Przewodniczący Nowej Nadziei Sławomir Mentzen przyznał w rozmowie z Radiem Zet, że jest rozczarowany wynikiem wyborów. „Na pewno jest to moja olbrzymia osobista porażka” - podkreślił.
„Nie wiem, co się stało, dlaczego się stało”
Z sondażu Ipsos wynika, że Konfederacja zdobyła ok. 6 proc.
Pytany o ten wynik w Radiu Zet Mentzen powiedział:
Muszę się dowiedzieć, co się tak naprawdę wydarzyło, bo tego jeszcze nie wiem. Nie mamy jeszcze wyników, tylko mamy policzonych 16 czy 17 procent komisji.
Nie wiem, co się stało, dlaczego się stało, jak będę mieć więcej danych, to je przeanalizuję
— dodał.
Na pewno jest to moja olbrzymia osobista porażka. Do tej pory wiele razy dostawałem takie pytanie, co było moją największa porażką w życiu i zawsze odpowiadałem, że to przede mną. Być może wreszcie doczekałem się swojej największej porażki w życiu
— stwierdził.
Współprzewodniczący Konfederacji przyznał, że miał „lepsze poranki w swoim życiu”. Dodał, że od roku powtarzał, jak ważne jest osiągnięcie przez Konfederację dwucyfrowego wyniku.
I tylu posłów, żeby zablokować powstanie rządu PiS i PO. To się nie udało
— przyznał.
Co z pedofilią i jedzeniem psów?
Pytany, czy jego ugrupowaniu mogły zaszkodzić np. wypowiedzi na temat jedzenia psów, powiedział:
Tak, podejrzewam, że wyrażenie opinii na temat możliwości jedzenia psów również nie było tym, czego oczekiwał nasz elektorat w sierpniu.

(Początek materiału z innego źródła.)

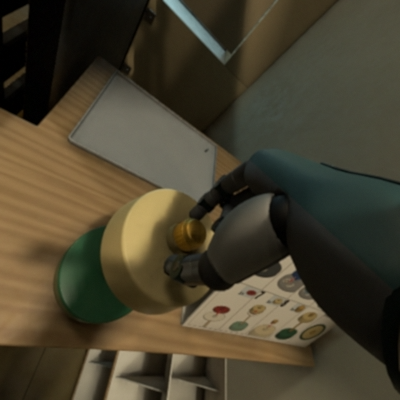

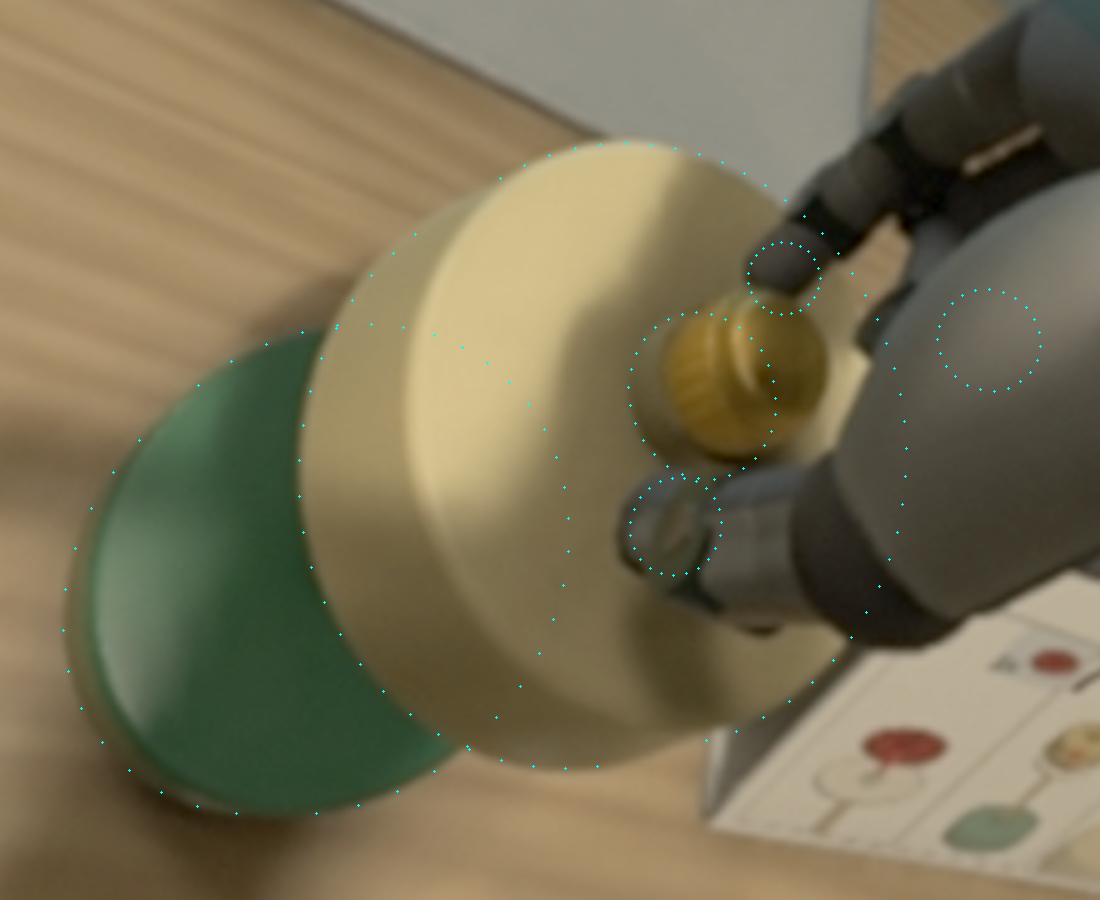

A co z wypowiedziami Janusza Korwin-Mikkego, np. tą na temat pedofilii?
W sytuacji, w której temat pedofilii jest tematem nr wśród młodzieży – a młodzież jest naszym elektoratem – stawanie w obronie pedofilii, może nie wprost, ale takie wrażenie zostało, na pewno nie pomogło
— stwierdził.
„Wszystkie absolutnie opcje są na stole”
Czy zamierza zrezygnować ze stanowiska przewodniczącego?

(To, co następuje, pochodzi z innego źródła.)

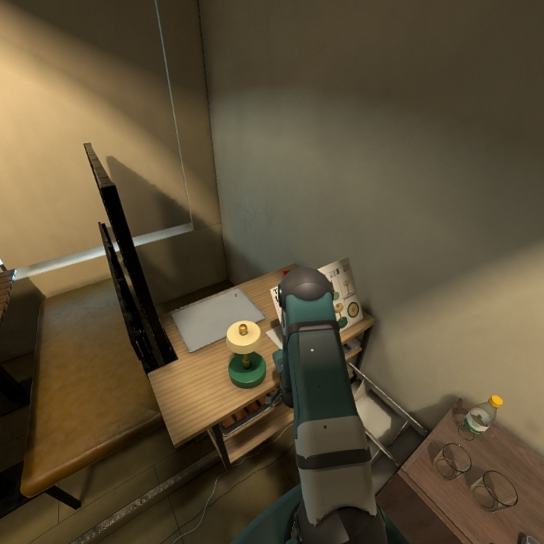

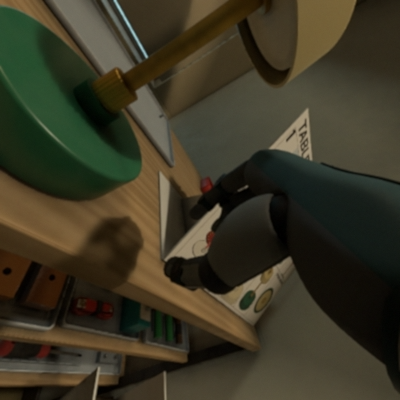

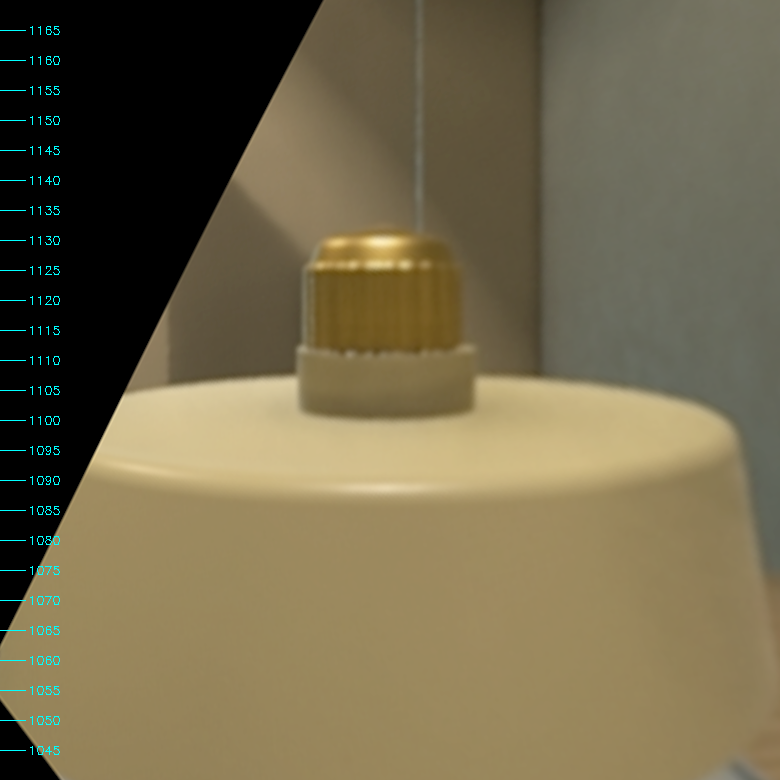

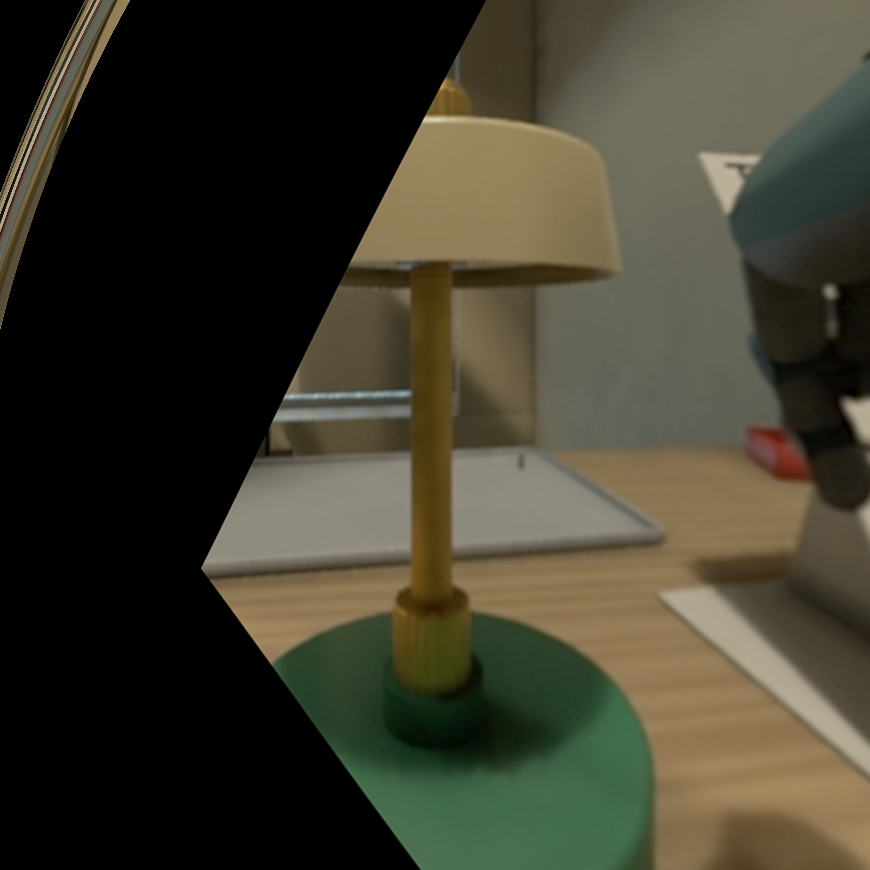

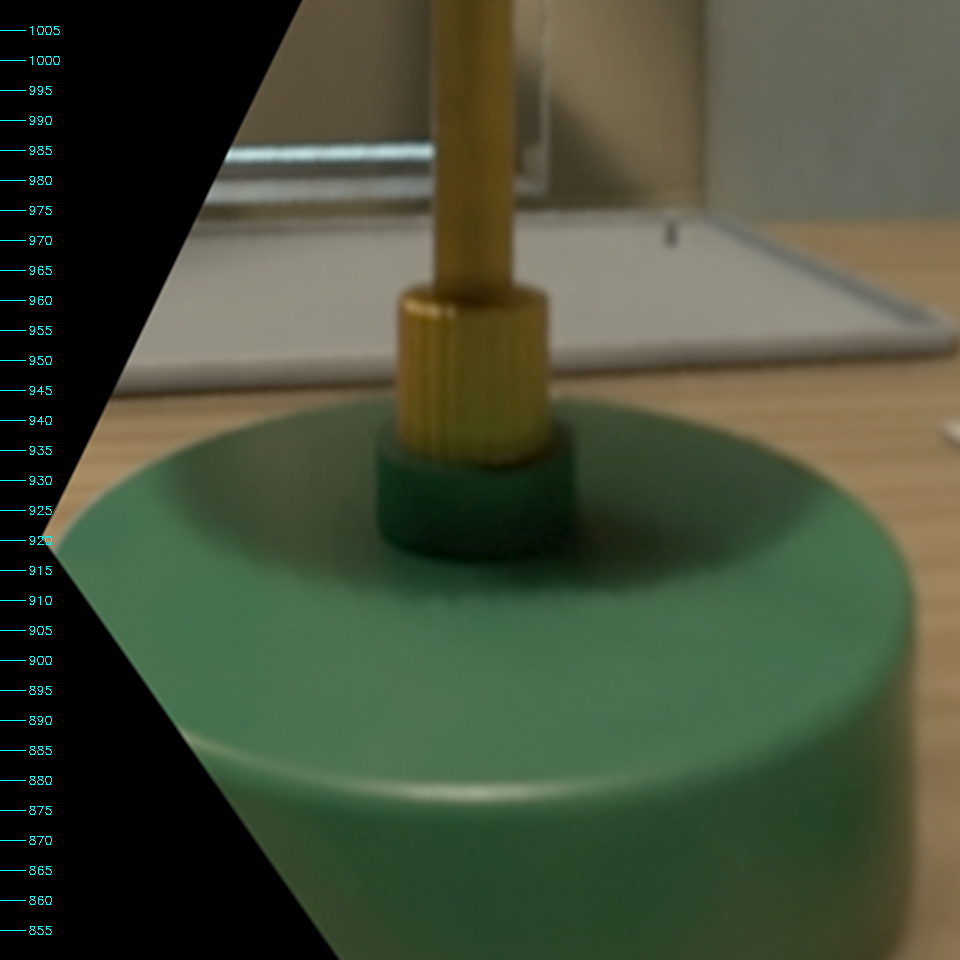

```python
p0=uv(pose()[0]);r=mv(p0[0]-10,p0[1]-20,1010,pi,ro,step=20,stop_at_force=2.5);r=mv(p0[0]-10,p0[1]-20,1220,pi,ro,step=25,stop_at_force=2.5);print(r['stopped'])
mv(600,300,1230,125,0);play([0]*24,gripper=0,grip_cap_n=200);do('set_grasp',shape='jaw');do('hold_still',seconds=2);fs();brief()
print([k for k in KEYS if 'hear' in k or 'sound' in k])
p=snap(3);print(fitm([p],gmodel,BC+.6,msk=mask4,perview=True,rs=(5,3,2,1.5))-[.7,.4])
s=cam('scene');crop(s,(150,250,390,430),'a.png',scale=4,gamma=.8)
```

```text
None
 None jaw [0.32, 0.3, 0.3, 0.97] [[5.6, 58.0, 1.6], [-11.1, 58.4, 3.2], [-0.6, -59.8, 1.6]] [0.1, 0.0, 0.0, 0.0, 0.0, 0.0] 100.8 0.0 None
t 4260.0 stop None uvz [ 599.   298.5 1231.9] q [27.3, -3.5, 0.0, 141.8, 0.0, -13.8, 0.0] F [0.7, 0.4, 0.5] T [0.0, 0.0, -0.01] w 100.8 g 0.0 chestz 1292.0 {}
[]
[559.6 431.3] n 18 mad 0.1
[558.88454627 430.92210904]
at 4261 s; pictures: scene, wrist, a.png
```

Z całą pewnością popełniłem wiele błędów i muszę je zdiagnozować
— stwierdził Sławomir Mentzen.
Jak przyznał, rozważa „absolutnie wszystko”, być może nawet całkowite wycofanie się z polityki.
Wszystkie absolutnie opcje są na stole
— powiedział.
Ja mam co w życiu robić
— podkreślił Mentzen.
Wzrost roli prezydenta?
Gość Radia Zet wyraził zadowolenie, że „Mateusz Morawiecki nie będzie już niedługo premierem”, a jednocześnie - zaniepokojenie, „że Donald Tusk będzie premierem”. Sławomir Mentzen zaznaczył, że za jego dorosłego życia „każdy kolejny rząd był gorszy od poprzedniego”.

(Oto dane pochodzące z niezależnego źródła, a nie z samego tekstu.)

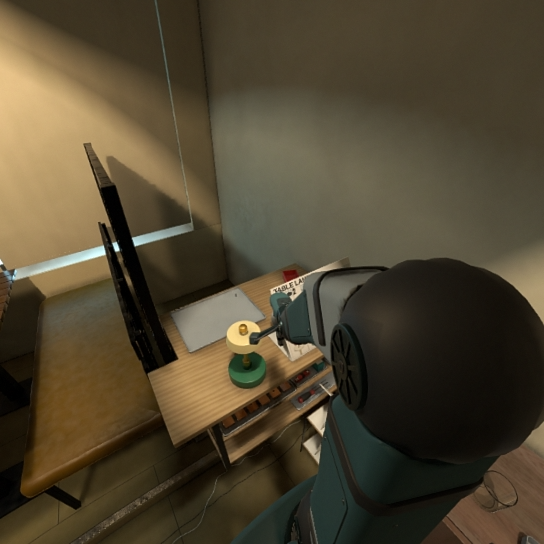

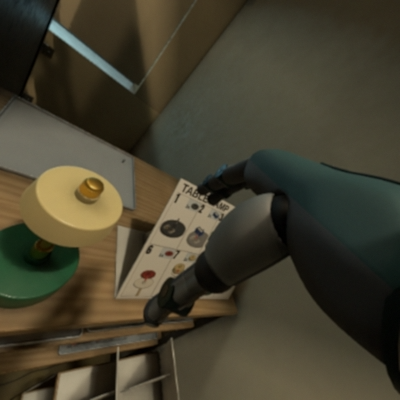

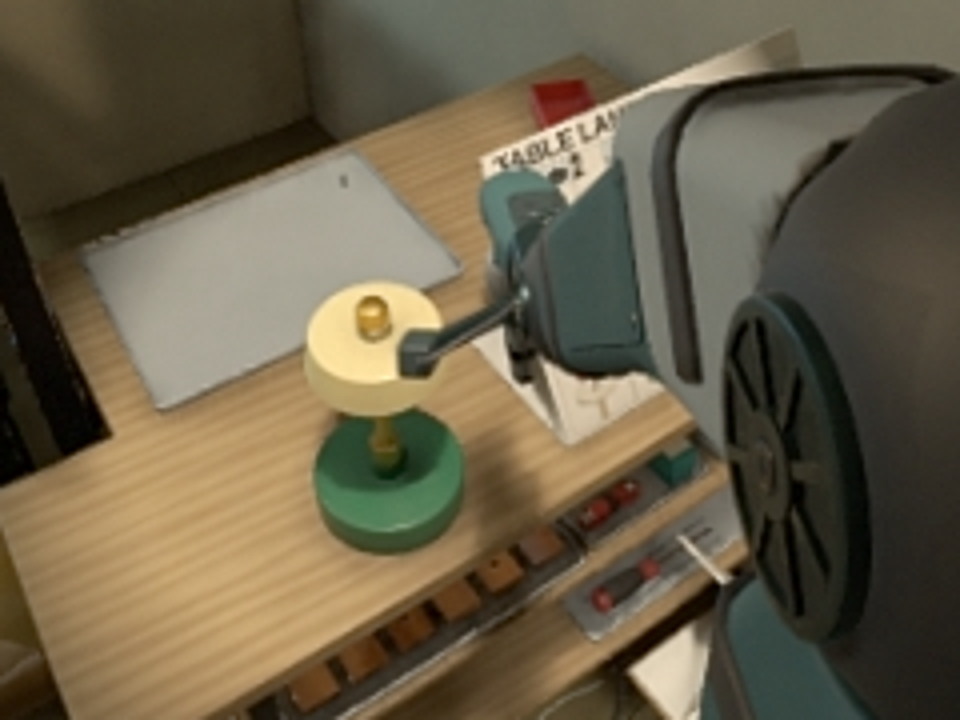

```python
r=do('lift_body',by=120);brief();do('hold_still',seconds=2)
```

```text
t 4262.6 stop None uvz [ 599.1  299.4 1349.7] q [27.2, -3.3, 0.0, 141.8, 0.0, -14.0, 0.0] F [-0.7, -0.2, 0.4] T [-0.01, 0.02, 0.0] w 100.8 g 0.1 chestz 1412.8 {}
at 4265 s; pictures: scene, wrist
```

Obawiam się, że teraz będzie tak samo
— powiedział.
Jestem przekonany, że spora część naszych wyborców, którzy się deklarowali jako nasi wyborcy jeszcze 2 miesiące temu, ostatecznie zagłosowało na Trzecią Drogę
— ocenił, pytany o los wyborców, którzy odpłynęli od Konfederacji.
Sławomir Mentzen stwierdził również, że ewentualny rząd KO, Lewicy i Trzeciej Drogi „będzie miał olbrzymie problemy na każdym kroku”.
Nie bardzo wiem, w jaki sposób Tusk chce pogodzić PSL z Lewicą, Zielonych z PSL, swoich liberałów z Razem
— wskazał.
Ocenił również, że po wyborach „zdecydowanie rośnie” rola prezydenta i że rząd złożony z trzech bloków dotychczas nazywających same siebie „opozycją demokratyczną” będzie miał przeciwko sobie właśnie głowę państwa, a także Trybunał Konstytucyjny oraz Telewizję Polską.